Говорил он не при всем классе, а в своей компании: три девочки, три мальчика – их называли «три парочки».
Жаба имела однокомнатную квартиру на первом этаже. Совсем отдельную – бывшая дворническая, входная дверь в стене арки. Это было исключительно удачно для планов Степана.
Раздался звонок, Жаба подошла к двери и припала к глазку:
– Кто там? Медведев?
– Я, Агния Артуровна! – Он стоял навытяжку, с просительным выражением лица, держал перед собой букет цветов. – Я пришел извиниться, я все понял, осознал! Впустите меня, пожалуйста!
Она открыла дверь, и Степка тут же юркнул вовнутрь. Пробежал по квартире со словами: «Где вазочку взять?»
– Медведев! Что ты мельтешишь?
– Вы одна дома? Замечательно! Переходим ко второму действию.
Отбросил букет в сторону, расстегнул портфель и достал из него… маузер. С виду как настоящий.
– Что за шутки, Медведев?!
– Шутки кончились, гражданка! Проходим в комнату.
Она не испугалась, но на всякий случай отступила.
– Медведев! Я сейчас вызову милицию, и тебя за хулиганство упекут за решетку. Прекрати представление, убери игрушку!
– О! Это далеко не игрушка!
Он поднял ствол вверх и нажал на курок. Звук был оглушительный. Жабе показалось, что люстра закачалась, едва удержалась на месте. Жаба рухнула в кресло и вытаращила глаза.
Маузер был великолепный. И в прошлой, первой своей жизни, до поломки, настоящее боевое оружие. Его Гавриле Гавриловичу принесли из театра – переделать на бутафорский, с пожеланием, чтобы звук выстрела был как можно впечатлительнее. Началась война, театр эвакуировался, за маузером никто не пришел.

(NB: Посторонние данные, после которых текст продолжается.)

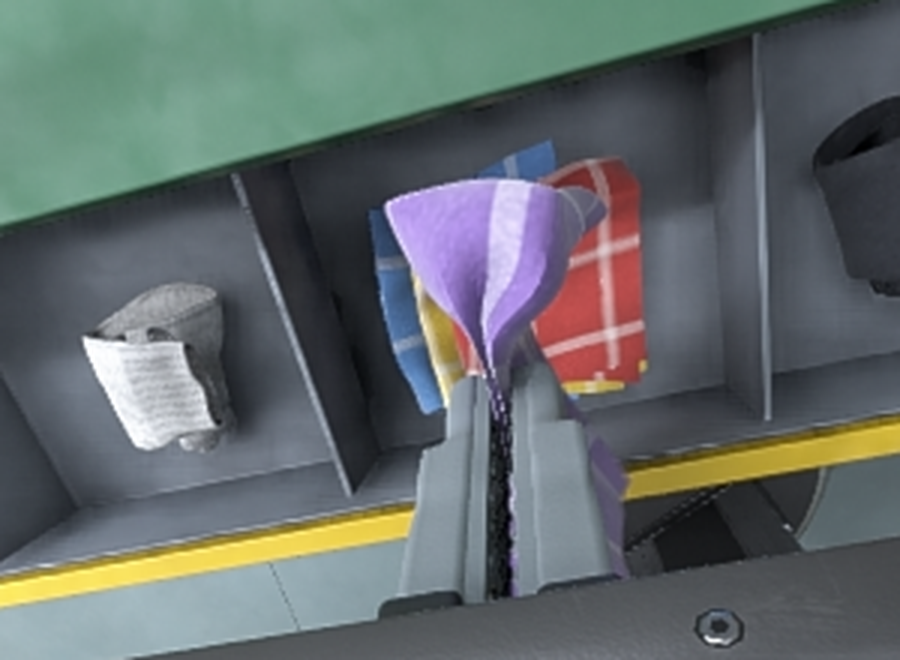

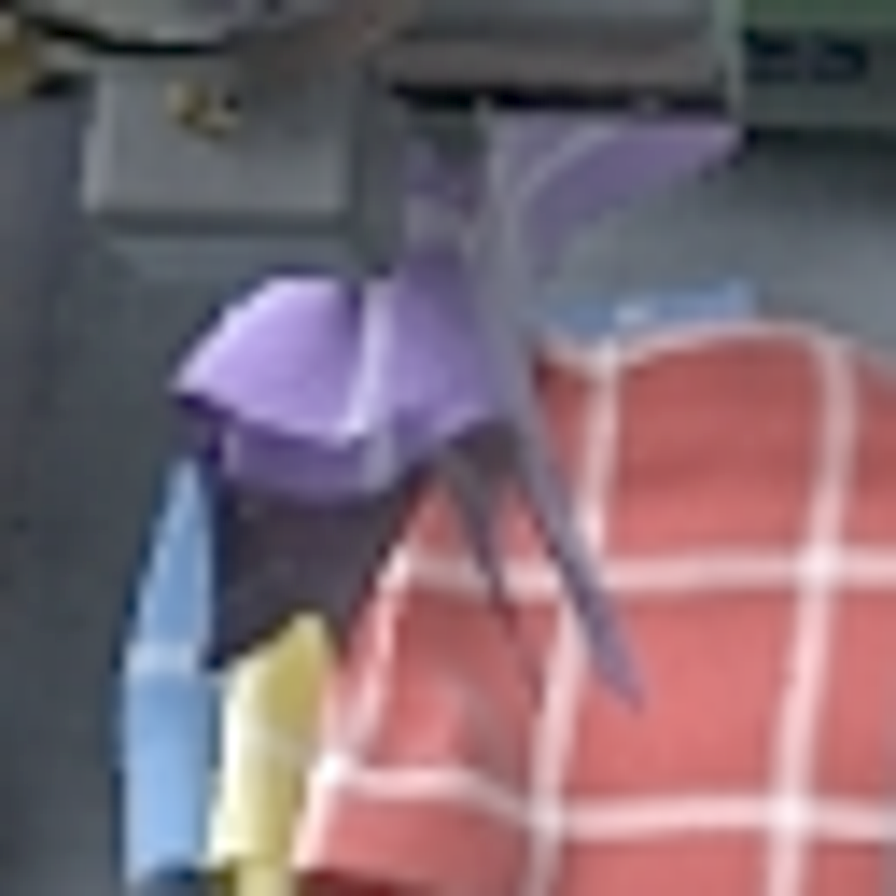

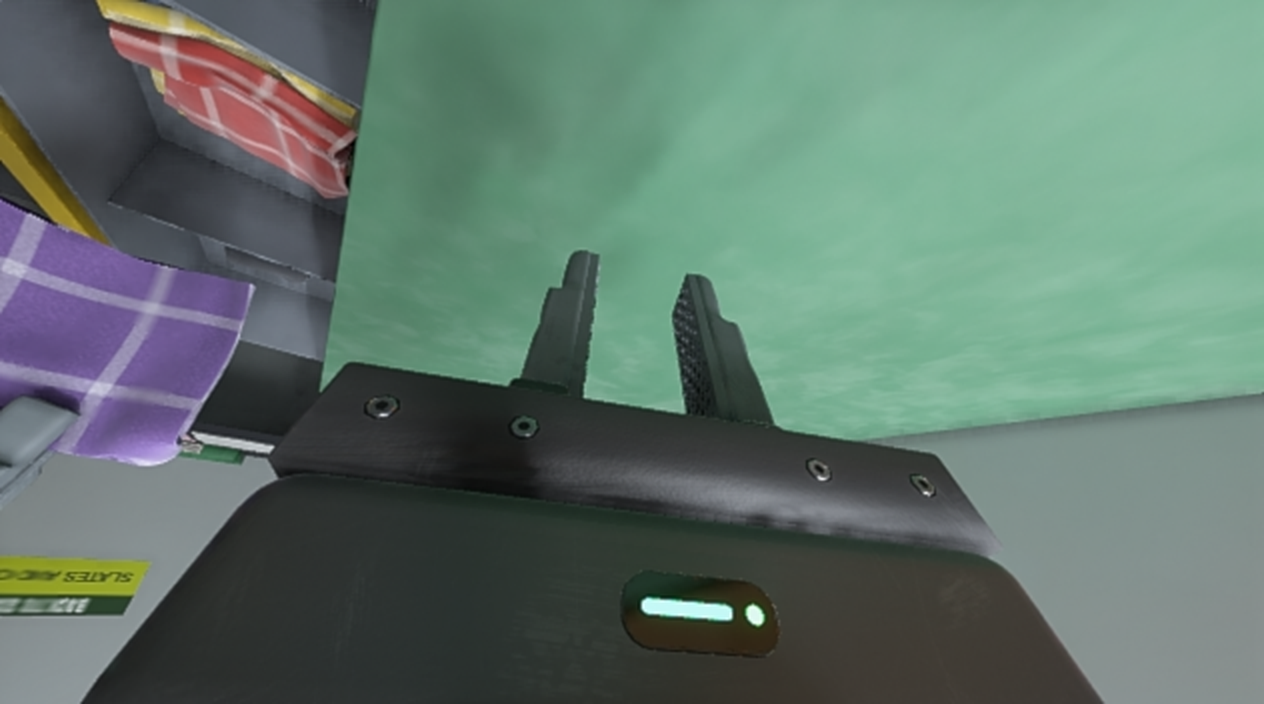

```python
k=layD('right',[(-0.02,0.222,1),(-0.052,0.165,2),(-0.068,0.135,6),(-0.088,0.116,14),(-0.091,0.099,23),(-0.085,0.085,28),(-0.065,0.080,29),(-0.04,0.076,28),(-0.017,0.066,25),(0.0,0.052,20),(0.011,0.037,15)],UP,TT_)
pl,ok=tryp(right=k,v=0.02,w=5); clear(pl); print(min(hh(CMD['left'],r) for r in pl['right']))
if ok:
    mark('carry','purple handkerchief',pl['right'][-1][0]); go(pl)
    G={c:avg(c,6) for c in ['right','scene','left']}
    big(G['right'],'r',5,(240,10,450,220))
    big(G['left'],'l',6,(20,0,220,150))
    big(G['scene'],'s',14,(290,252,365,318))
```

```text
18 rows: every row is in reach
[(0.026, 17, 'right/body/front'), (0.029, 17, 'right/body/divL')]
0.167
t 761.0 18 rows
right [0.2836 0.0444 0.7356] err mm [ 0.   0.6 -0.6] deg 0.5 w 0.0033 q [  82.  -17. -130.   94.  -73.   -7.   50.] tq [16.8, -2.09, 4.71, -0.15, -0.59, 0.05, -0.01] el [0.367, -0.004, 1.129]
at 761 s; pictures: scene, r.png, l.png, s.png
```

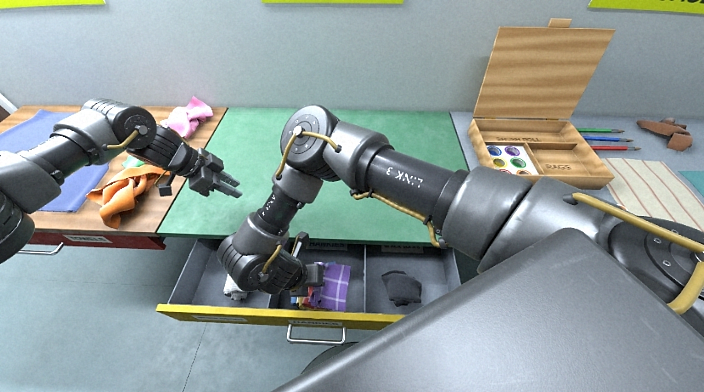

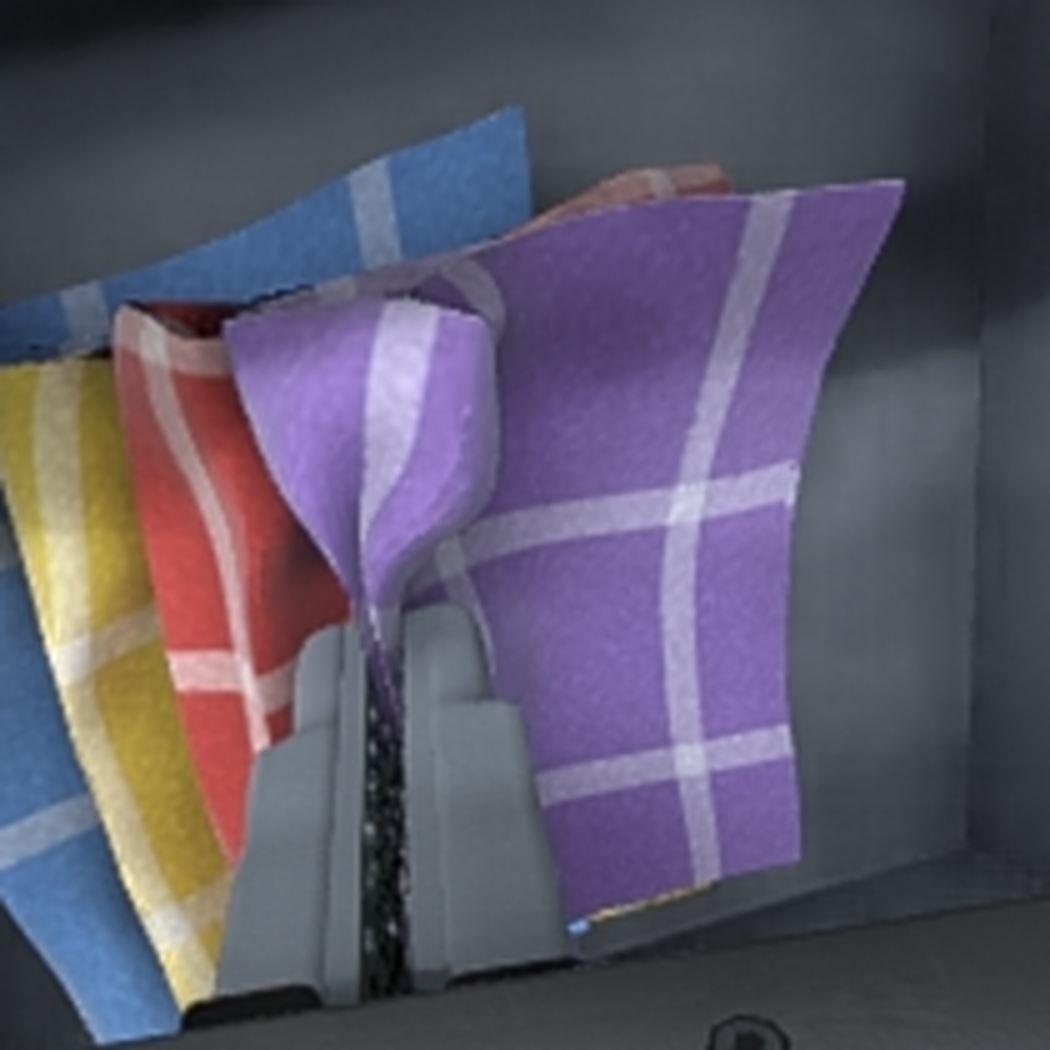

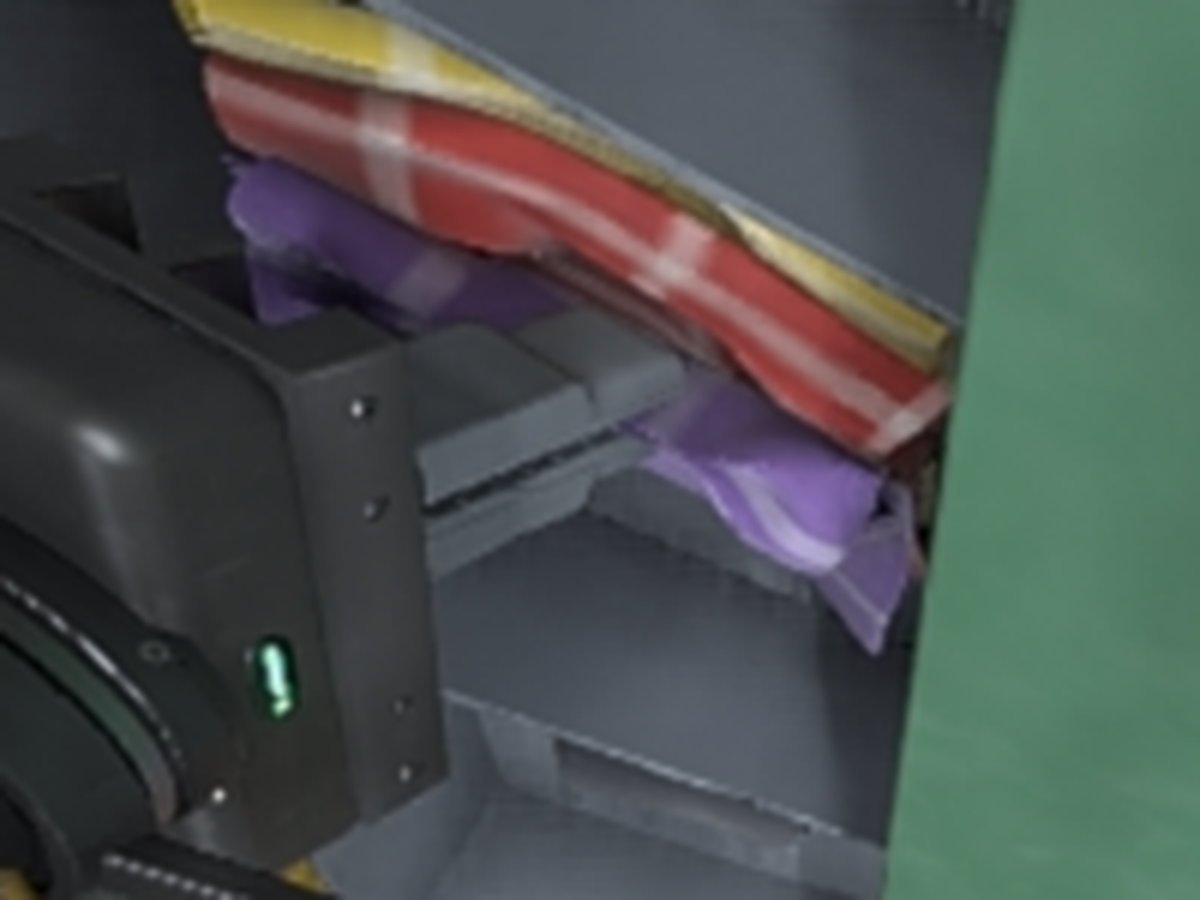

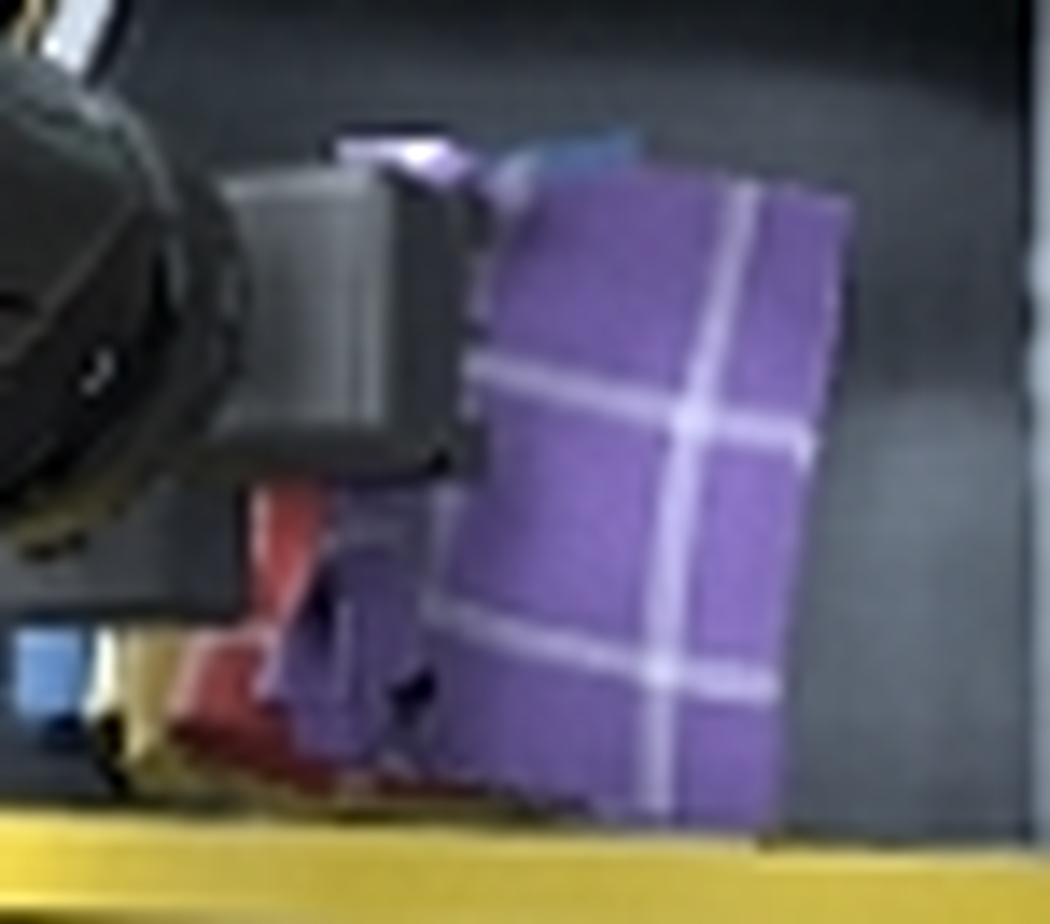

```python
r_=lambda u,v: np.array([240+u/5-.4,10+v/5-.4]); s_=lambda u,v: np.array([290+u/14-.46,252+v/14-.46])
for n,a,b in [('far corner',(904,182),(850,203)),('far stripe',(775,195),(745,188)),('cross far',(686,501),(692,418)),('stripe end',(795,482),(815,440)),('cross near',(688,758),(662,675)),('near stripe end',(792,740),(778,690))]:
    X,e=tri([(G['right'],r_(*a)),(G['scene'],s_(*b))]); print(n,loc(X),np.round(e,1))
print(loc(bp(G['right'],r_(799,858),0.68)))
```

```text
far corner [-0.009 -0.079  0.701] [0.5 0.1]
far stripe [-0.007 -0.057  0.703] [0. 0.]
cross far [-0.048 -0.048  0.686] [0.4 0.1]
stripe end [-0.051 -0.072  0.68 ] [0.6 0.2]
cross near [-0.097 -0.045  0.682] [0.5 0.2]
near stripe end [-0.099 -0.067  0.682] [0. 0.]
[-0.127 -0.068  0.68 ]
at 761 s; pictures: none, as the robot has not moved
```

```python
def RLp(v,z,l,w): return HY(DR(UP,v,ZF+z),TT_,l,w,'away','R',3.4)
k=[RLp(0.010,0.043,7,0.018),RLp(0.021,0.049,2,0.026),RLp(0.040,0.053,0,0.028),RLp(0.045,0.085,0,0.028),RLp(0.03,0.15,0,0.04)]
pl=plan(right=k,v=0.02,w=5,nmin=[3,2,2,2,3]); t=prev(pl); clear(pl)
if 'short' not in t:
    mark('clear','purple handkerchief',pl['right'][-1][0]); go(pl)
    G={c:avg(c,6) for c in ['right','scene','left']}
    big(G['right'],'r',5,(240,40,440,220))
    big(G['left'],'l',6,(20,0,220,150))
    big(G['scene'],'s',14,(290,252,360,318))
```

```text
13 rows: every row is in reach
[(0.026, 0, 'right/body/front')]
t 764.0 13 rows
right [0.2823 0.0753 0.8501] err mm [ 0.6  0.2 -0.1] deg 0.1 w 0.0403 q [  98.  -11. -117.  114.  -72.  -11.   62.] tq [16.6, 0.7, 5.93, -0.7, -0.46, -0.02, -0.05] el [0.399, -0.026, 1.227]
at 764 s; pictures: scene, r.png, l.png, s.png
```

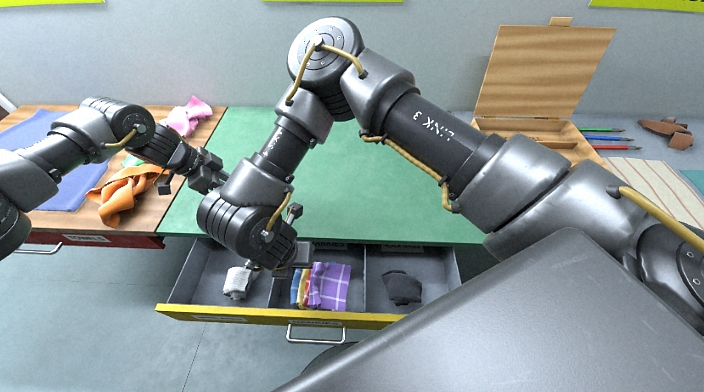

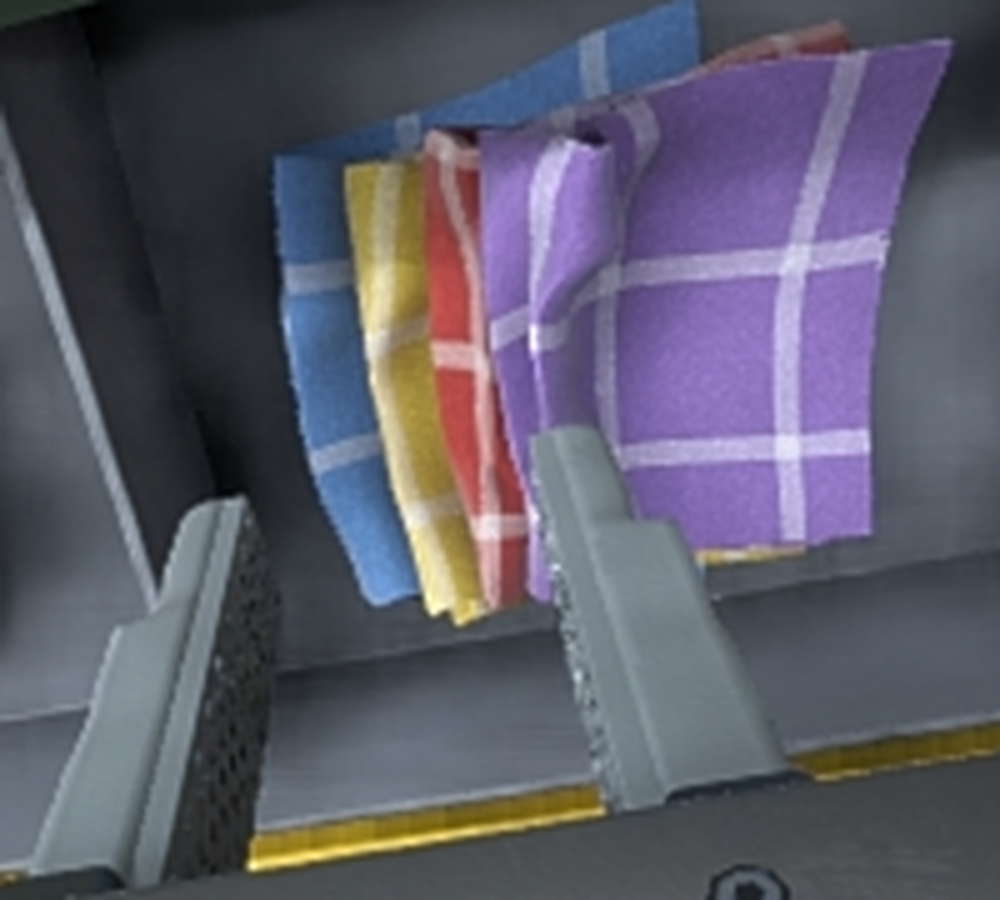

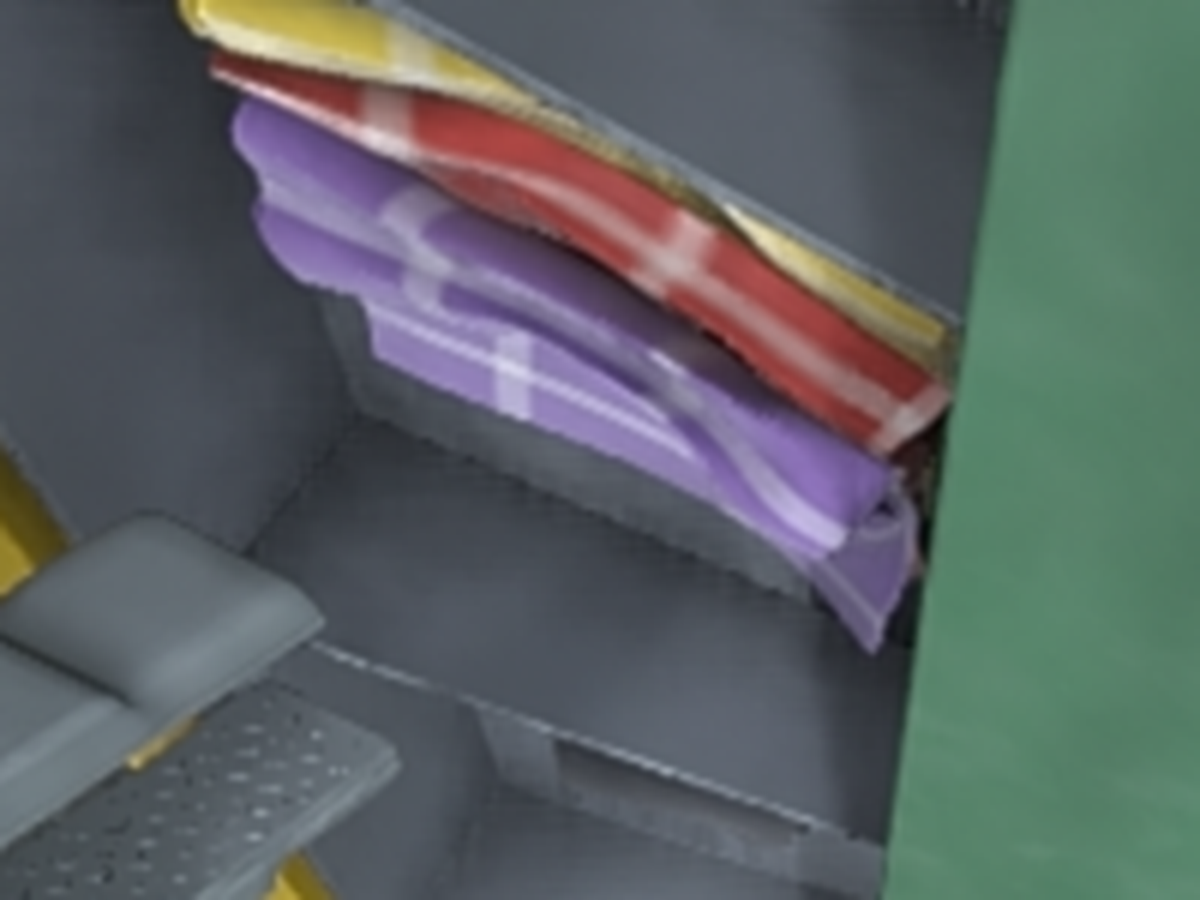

После смерти протезного мастера Егор нашел в мастерской этот маузер, почистил, смазал, разобрался в устройстве. Пистолет мог выстрелить только один раз, для следующего выстрела нужно было снова вставлять капсюль. Степка давно клянчил маузер у Егора, предлагал поменяться на что угодно. Зимние каникулы Степка провел в Москве. Пелагея Ивановна заболела, лежала в больнице, Галя за ней ухаживала, у Егора была экзаменационная сессия, Степке было поручено присматривать за близнецами Вовкой и Котькой. В награду получил заветный маузер. Наврал, что для спектакля, мол, они в театральной студии готовят к постановке «Любовь Яровую», у Степана роль матроса Шванди. Какой матрос без маузера? На самом деле «Любовь Яровую» ставили год назад, и Степка разгуливал по сцене с выкрашенным в черный цвет деревянным парабеллумом. В Ленинграде Степан не успел похвастаться пистолетом, не придумал, как его эффектнее подать.
И вот теперь маузер пригодился.
Жаба испугалась, заблеяла:
– Мне плохо, – схватилась за грудь, – плохо с сердцем.
В Степкины планы не входило, чтобы она с перепугу коньки отбросила.
Он струхнул, но виду не подал, напротив, скривился как бы в досаде:
– Прекратите! Стыдно! Что я, сердечных приступов не видел? (Никогда не видел, только мог вообразить.) И потом! У вас нет сердца, и болеть нечему.
– Степа! – взмолилась Жаба. (Ага, все-таки притворялась!) – Мальчик, ты совершаешь большую ошибку…
– Меня давно подмывало спросить, – перебил Степан, – вы тарелку сюда, – потыкал маузером ей на грудь, – ставите? А что, ведь удобно. Столик прямо под носом, хлебай не хочу.
Его в самом деле это давно занимало. У Жабы голова стояла на груди, а грудь выдавалась вперед чуть ли не на полметра.
– Ка-а-ак? – таращила глаза педагог с тридцатилетним стажем.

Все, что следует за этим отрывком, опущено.